Sur le papier oui, c’est au président de designer les juges à la Cour suprême. Il dit qu’il va très rapidement choisir, certainement une femme et il en a absolument le droit.
Sauf qu’il y a quatre ans, Barack Obama était dans la même situation. Un juge était mort en février 2016, 8 mois avant l'élection. Obama avait nommé son successeur mais le sénat à majorité républicaine avait bloqué cette nomination. Parce que trop proche de l’élection.
Aujourd’hui, les mêmes sénateurs républicains vont devoir accorder à Donald Trump, à 40 jours de l'élection, ce qu’il avait refusé à Obama à 8 mois du scrutin. Deux sénatrices républicaines ont déjà prévenu qu’elles ne valideront pas le choix de Trump. Il en faudrait deux de plus pour tout bloquer.
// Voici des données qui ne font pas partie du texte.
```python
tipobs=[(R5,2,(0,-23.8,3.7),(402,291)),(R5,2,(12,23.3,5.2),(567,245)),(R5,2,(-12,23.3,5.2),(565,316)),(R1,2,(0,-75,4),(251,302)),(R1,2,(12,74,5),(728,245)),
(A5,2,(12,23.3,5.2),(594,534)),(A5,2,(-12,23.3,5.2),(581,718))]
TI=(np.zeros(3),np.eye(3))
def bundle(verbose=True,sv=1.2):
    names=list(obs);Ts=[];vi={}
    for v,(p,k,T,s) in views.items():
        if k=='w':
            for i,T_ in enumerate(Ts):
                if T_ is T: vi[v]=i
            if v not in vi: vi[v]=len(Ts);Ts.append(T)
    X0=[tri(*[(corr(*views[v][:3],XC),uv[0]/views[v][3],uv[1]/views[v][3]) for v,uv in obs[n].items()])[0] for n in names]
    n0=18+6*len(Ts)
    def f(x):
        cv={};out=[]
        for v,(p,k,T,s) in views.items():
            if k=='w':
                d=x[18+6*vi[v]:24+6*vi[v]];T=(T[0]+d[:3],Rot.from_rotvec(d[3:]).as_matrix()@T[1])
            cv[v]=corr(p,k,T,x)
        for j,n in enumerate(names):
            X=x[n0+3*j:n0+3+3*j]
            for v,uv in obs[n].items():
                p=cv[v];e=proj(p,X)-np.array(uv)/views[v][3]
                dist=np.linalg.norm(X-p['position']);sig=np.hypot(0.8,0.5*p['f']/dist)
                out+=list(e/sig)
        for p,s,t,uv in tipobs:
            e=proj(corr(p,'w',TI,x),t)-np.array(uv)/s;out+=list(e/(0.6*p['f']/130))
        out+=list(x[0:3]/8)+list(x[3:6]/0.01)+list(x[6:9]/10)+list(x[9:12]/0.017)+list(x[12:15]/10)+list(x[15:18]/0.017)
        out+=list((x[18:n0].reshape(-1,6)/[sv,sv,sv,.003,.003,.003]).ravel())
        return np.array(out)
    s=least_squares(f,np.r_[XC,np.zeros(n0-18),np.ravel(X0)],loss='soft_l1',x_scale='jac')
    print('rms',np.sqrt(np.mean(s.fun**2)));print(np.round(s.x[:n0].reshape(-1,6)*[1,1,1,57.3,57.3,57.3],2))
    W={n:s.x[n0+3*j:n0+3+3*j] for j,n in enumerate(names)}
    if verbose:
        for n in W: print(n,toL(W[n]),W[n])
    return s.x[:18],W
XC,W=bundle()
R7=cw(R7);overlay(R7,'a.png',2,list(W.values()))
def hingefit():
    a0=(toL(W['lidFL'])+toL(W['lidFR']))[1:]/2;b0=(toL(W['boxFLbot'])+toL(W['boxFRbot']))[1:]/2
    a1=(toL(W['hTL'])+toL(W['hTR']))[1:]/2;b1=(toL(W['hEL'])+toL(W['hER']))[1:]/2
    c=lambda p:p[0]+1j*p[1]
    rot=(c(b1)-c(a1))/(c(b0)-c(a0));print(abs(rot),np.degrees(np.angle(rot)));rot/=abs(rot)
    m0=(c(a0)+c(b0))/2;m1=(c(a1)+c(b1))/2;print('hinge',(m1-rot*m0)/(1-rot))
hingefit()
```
Et dans ce cas, que se passera-t-il ?
Et bien il faudra attendre l’investiture du nouveau président en janvier prochain. Ce ou cette nouvelle juge sera nommé par Trump ou par Joe Biden en fonction du résultat. Mais la Cour suprême c’est aussi le dernier recours en matière électorale.
C’est elle qui devrait trancher en cas de contestations du résultat de l'élection présidentielle. C’est ce qui s'était passé en 2000, le résultat était incroyablement serré entre George Bush fils et le vice-président sortant Al Gore.
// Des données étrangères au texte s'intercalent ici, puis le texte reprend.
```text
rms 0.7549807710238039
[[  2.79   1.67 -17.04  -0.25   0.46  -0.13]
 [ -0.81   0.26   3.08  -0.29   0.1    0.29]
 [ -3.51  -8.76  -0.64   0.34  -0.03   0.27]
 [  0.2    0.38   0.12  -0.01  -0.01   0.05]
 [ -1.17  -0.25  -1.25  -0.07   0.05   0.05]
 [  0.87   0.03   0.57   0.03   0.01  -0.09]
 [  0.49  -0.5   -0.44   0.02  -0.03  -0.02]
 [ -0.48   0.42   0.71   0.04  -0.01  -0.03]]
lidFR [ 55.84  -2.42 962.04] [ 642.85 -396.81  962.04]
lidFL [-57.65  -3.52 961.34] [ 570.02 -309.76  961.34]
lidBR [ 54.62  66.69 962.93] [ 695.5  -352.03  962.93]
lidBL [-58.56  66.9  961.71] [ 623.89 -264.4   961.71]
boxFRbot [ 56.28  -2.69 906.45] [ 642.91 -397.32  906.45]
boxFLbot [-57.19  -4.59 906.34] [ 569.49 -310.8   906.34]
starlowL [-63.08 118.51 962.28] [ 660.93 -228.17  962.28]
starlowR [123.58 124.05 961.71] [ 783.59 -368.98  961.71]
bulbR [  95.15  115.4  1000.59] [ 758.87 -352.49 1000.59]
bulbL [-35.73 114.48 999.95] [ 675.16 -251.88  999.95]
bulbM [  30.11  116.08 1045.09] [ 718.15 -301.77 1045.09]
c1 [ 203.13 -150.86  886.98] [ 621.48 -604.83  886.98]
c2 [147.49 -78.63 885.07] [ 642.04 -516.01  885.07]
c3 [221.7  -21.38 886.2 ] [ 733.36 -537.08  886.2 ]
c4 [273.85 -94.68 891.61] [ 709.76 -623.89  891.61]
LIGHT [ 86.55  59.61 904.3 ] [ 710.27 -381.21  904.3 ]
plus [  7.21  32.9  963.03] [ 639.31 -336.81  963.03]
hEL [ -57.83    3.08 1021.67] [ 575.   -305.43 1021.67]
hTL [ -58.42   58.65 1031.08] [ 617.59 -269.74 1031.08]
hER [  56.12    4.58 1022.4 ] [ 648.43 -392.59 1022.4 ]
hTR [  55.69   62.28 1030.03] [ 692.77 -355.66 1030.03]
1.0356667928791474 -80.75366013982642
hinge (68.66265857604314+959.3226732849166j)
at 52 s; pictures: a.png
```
Tout se jouait sur deux bureaux de vote de Floride, qui pouvaient faire basculer l’élections. On a compté et recompté jusqu’au 12 décembre. Puis, la Cour suprême avait sifflé la fin de la récré et proclamé la victoire de Bush. Et Al Gore s’était démocratiquement incliné.
Cette année, le scénario d’une nouvelle contestation est tout à fait possible. Donald Trump a déjà fait savoir qu’il contestera le résultat si le vote par correspondance est trop favorable à Joe Biden. Et ce sont les juges de la Cour suprême qui risquent de devoir arbitrer. Et aujourd’hui il en manque un. Ils ne sont donc que 8 avec la possibilité de se retrouver à 4 contre 4 et de ne pas pouvoir trancher.
Voilà pourquoi la mort d’une juge vendredi est un événement considérable pour les Américains.